Seniorschoolmum · 18/10/2018 02:17

Scary, it’s a shame you are so angry.

I’m from a free school meals family, got a place at a grammar school, scraped a place at a poly, and have a business degree.
No old school network, single mum but have used my degree to secure a decent living.
I don’t fit in your categories. No affluent background, no supportive parents but a degree and I work my arse off.
Life is much nicer if you just ignore any elitist sneering. People only do it if they get a reaction. I try to see my colleagues as individuals, not stick labels on them. Equally I’ve been sneered at because I have a degree which, it seems, makes me elite.

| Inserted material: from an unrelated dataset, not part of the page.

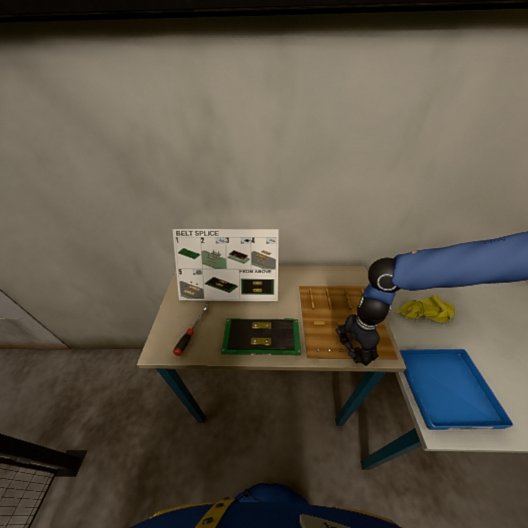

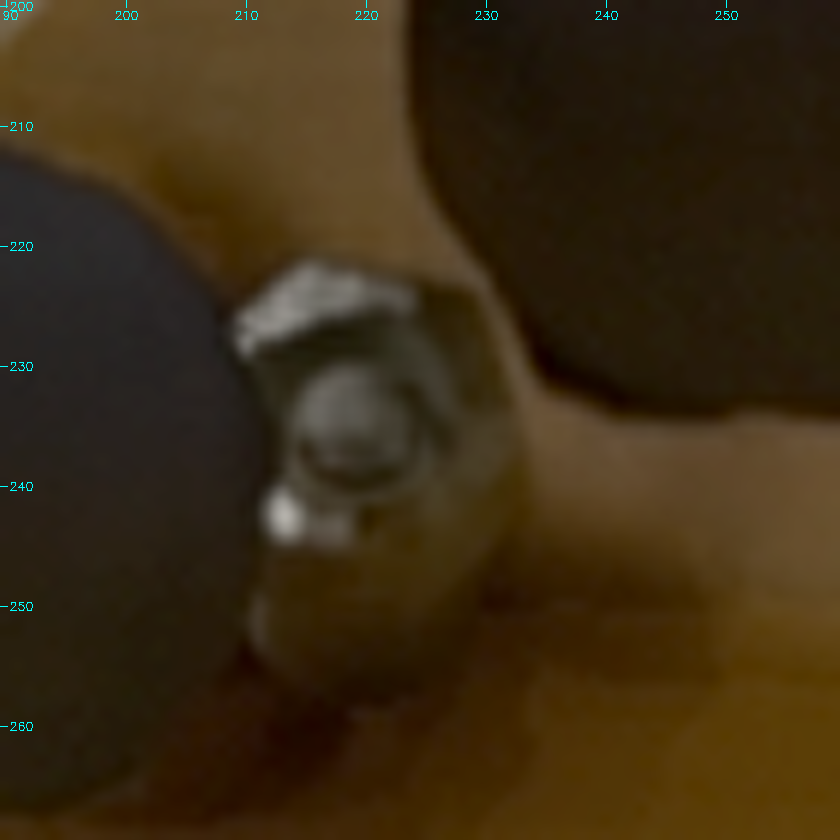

The whole thing is absurd.

Adnerb95 · 18/10/2018 14:10

graphista I’m genuinely intrigued as to what your line of work is. It would be interesting (and encouraging!) to know ... 🙏

Graphista · 18/10/2018 14:51

Tad outing have sent you a PM

CharismamaMia · 18/10/2018 19:41

DeltaG wow what an entitled pig.

DeltaG · 19/10/2018 10:49

@CharismamaMia yes indeed!

Such a bitter pill to swallow; that one that says, no matter how hard you try, how ’well’ you do, you'll always be considered inferior through accident of birth.

It's the reason I despise the Royal Family too.

ConcreteUnderpants · 19/10/2018 11:19

DeltaG I do wonder if the Birmingham (i.e. thick, horrid accent) prejudice came into it as well, as I'm also from there and have had, "Well, you can take the girl out of Brum, but you can't take the Brum out of the girl" said to me in a derisive manner in similar circumstances.
Men who can't handle a woman knowing more than he does. Pathetic.